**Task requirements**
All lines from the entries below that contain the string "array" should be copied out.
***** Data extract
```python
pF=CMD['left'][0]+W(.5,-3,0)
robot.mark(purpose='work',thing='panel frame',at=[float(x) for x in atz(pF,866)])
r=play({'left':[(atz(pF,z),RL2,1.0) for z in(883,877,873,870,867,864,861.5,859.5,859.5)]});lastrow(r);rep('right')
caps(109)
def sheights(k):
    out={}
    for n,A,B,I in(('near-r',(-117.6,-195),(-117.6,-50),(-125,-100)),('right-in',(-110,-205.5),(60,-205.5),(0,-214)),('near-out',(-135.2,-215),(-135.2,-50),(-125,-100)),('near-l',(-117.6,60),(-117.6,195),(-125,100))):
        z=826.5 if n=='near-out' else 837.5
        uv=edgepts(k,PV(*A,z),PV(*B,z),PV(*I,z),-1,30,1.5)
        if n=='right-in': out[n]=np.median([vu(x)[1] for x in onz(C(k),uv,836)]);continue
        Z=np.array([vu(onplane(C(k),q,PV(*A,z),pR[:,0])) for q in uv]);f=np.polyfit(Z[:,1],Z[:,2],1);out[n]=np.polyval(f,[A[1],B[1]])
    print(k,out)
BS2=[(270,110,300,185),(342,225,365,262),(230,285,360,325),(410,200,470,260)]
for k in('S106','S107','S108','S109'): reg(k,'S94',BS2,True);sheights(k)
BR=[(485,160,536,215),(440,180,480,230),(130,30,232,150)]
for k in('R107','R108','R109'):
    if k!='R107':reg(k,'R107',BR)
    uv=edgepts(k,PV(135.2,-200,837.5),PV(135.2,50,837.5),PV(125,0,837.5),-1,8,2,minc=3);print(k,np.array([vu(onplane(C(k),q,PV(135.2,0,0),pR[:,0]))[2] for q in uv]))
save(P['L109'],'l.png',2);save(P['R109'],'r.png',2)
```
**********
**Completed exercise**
        Z=np.array([vu(onplane(C(k),q,PV(*A,z),pR[:,0])) for q in uv]);f=np.polyfit(Z[:,1],Z[:,2],1);out[n]=np.polyval(f,[A[1],B[1]])
    uv=edgepts(k,PV(135.2,-200,837.5),PV(135.2,50,837.5),PV(125,0,837.5),-1,8,2,minc=3);print(k,np.array([vu(onplane(C(k),q,PV(135.2,0,0),pR[:,0]))[2] for q in uv]))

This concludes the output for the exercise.